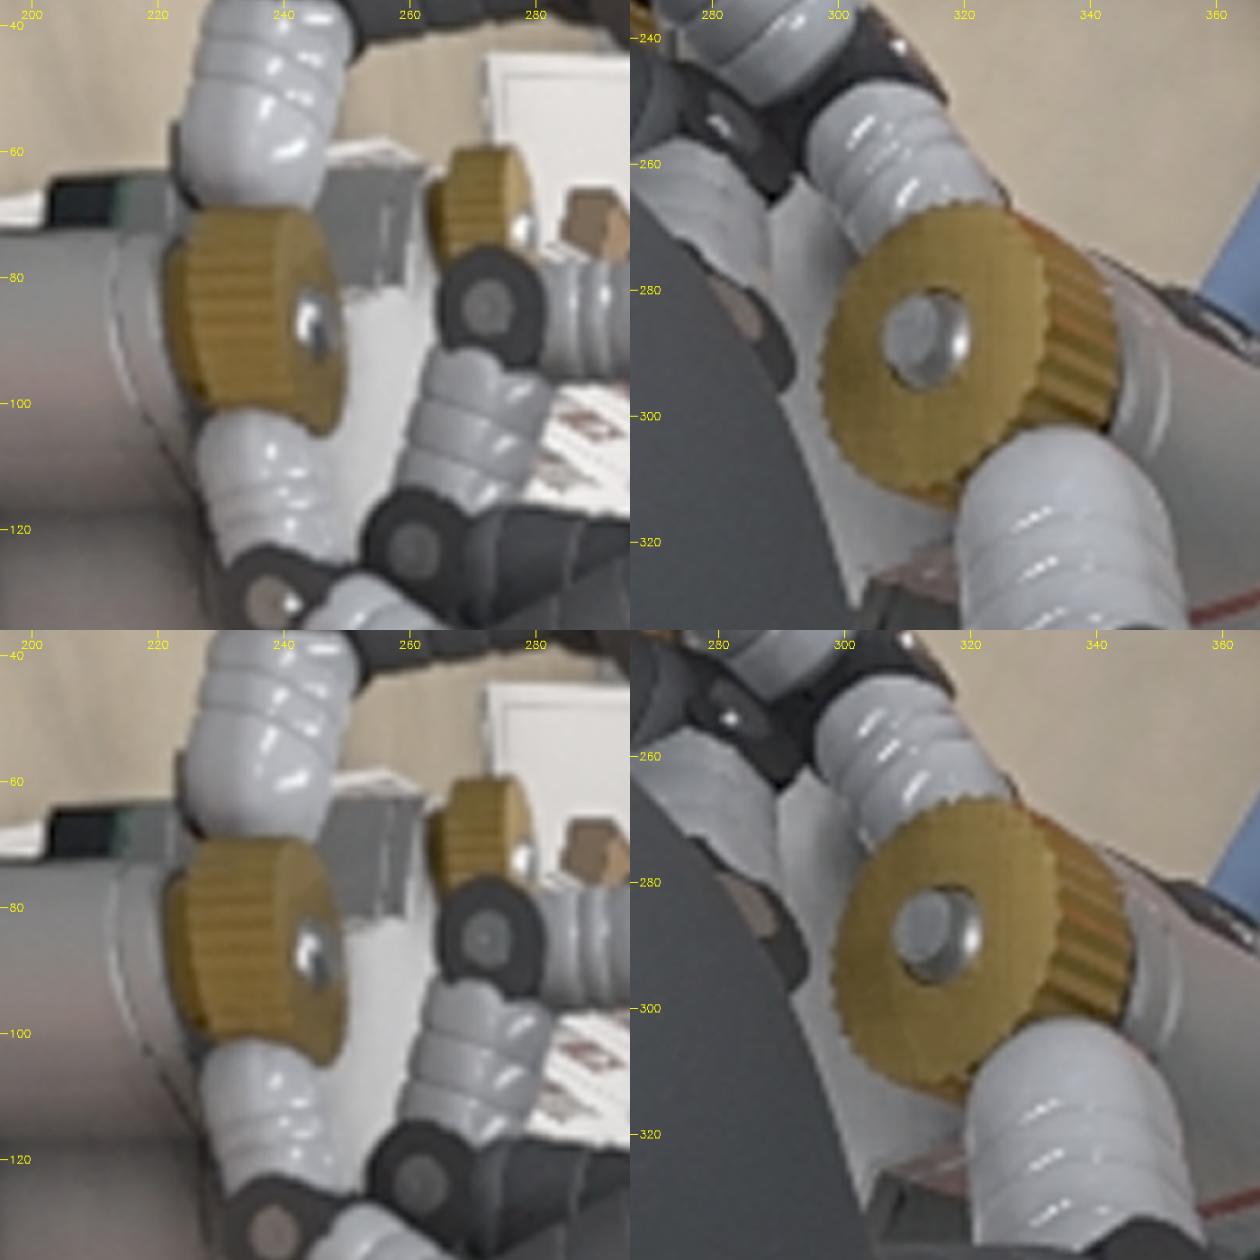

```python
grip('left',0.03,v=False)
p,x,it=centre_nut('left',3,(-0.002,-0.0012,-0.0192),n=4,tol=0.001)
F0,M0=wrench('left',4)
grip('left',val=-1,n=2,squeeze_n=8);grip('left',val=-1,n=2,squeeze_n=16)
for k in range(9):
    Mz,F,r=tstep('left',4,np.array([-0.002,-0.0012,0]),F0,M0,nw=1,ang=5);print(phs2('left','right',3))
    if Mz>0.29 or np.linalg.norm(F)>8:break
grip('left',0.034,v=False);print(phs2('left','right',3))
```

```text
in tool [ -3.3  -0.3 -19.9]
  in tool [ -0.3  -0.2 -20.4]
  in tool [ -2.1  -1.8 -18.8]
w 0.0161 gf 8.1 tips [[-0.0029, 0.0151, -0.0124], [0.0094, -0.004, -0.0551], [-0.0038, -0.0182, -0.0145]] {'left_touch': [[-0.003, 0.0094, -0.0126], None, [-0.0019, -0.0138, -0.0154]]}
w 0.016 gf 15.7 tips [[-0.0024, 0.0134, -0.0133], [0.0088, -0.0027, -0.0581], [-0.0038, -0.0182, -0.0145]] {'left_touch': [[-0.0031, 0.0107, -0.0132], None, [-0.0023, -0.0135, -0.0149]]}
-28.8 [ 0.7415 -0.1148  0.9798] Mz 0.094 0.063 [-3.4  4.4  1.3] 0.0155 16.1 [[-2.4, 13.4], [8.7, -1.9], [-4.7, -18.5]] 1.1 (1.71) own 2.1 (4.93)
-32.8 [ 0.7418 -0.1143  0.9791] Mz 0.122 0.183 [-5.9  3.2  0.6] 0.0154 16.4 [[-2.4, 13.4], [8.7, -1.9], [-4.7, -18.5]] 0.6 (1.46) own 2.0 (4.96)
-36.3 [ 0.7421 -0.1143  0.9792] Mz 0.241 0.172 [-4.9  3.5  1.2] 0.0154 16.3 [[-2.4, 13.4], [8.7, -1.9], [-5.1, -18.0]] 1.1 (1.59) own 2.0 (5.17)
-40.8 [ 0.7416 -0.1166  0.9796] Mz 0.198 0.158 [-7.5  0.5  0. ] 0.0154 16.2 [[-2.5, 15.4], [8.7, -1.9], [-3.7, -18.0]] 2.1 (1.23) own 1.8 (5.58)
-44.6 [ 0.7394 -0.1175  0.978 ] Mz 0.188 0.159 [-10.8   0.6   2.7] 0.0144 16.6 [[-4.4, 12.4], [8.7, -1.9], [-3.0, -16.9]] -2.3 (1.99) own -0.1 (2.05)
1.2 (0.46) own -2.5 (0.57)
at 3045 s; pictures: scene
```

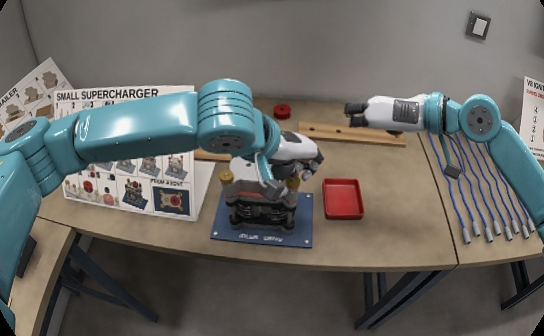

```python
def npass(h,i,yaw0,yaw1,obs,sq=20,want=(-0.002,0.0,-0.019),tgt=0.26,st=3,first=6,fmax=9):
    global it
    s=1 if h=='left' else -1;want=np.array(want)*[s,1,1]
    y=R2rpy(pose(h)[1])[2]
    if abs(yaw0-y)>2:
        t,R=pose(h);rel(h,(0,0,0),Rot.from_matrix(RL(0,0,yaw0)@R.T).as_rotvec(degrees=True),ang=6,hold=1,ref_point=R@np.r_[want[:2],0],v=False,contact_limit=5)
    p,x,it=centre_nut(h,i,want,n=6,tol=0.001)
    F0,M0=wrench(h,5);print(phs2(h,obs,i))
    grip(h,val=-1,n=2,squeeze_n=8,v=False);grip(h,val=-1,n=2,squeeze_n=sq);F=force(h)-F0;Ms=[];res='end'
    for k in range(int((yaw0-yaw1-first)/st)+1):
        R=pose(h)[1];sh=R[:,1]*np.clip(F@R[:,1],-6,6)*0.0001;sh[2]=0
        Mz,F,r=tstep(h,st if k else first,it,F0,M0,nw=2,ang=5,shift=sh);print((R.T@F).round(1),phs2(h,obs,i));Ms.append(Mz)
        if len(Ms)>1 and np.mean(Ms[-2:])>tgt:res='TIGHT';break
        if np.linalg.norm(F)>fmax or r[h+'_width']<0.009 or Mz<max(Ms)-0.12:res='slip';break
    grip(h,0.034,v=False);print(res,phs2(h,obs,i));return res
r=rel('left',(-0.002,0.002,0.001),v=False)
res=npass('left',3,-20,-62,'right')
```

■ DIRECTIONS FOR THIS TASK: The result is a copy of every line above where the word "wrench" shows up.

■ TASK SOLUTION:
F0,M0=wrench('left',4)
    F0,M0=wrench(h,5);print(phs2(h,obs,i))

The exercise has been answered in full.